Reflections on a Challenging Semester

Oh boy. What to think about this semester.

I’ll be the first to admit that this class was not my number one priority: I was planning a senior recital, juggling a few jobs, and switching majors (as a SENIOR yikes). I was absolutely ecstatic for this course coming into it, however, as I am (now) a Church Music major and want to pursue a career in sacred music. I loved learning about the earliest readings we did – Suya, Hildegard, Music and Religion in Islam, etc. As we continued, however, things started feeling very similar. While I do appreciate the focus on the 500th anniversary of the Reformation, I wish it was a bit more spread out throughout the semester.¬†As many others have mentioned, it also would have been great to focus on non-Lutheran or even non-Christian religions. It’s tricky though, with a topic name like Music and Religion, to narrow it down to something that will fit the time allotted.

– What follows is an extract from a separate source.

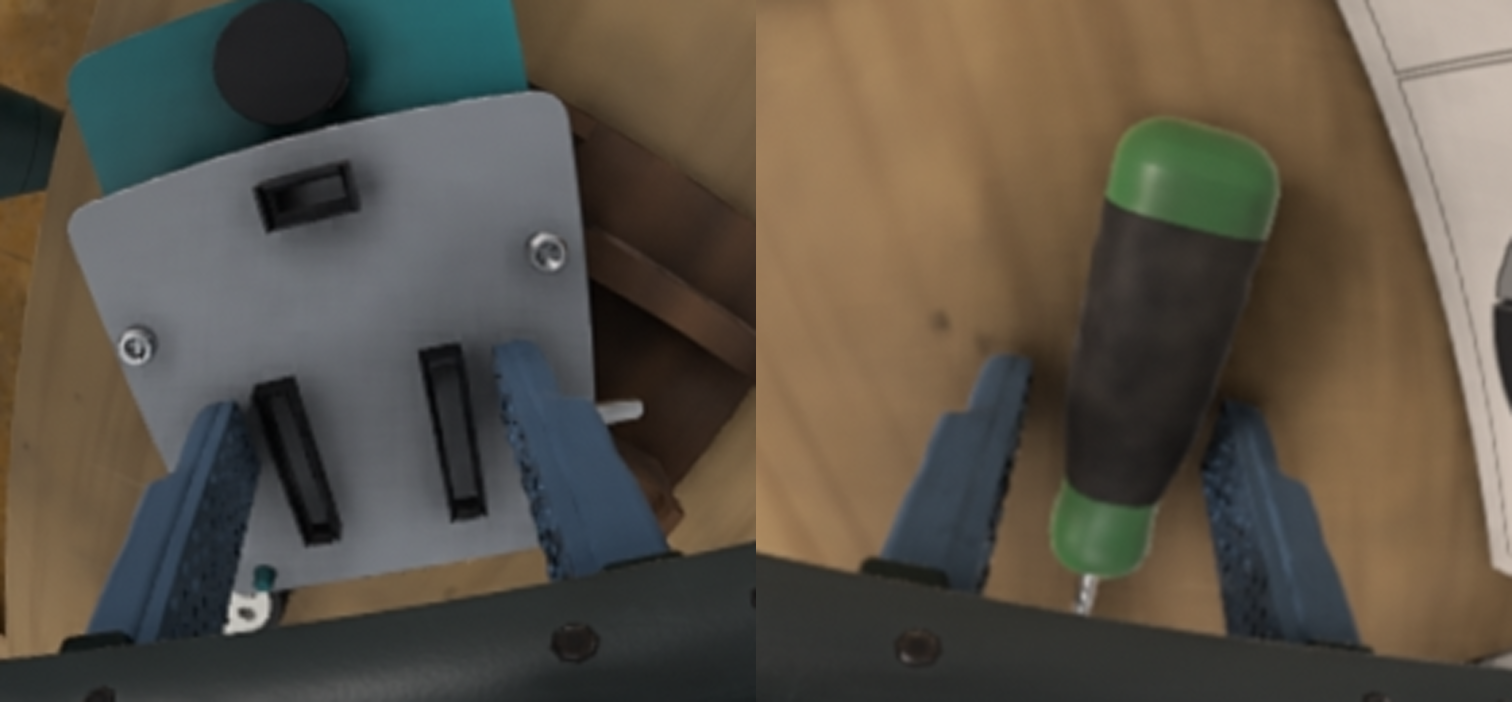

Which brings me to what I’ve learned. I’ve learned that research is incredibly hard and I really don’t think I’m very good at it. Starting too broad and narrowing it down was very challenging, so I often started too narrow and then couldn’t expand enough to find what I needed. What’s more, I quickly turned topics that I was interested in and ruined them for myself because I associated them with stress. I actually ruined Beautiful Savior for myself this year at Christmas Fest. I doubt this struggle with research was due to the class or the research itself; it’s been a pretty tough semester. But it did help me realize what little exposure I’ve had to research at St. Olaf and helped me improve (a little? I think?).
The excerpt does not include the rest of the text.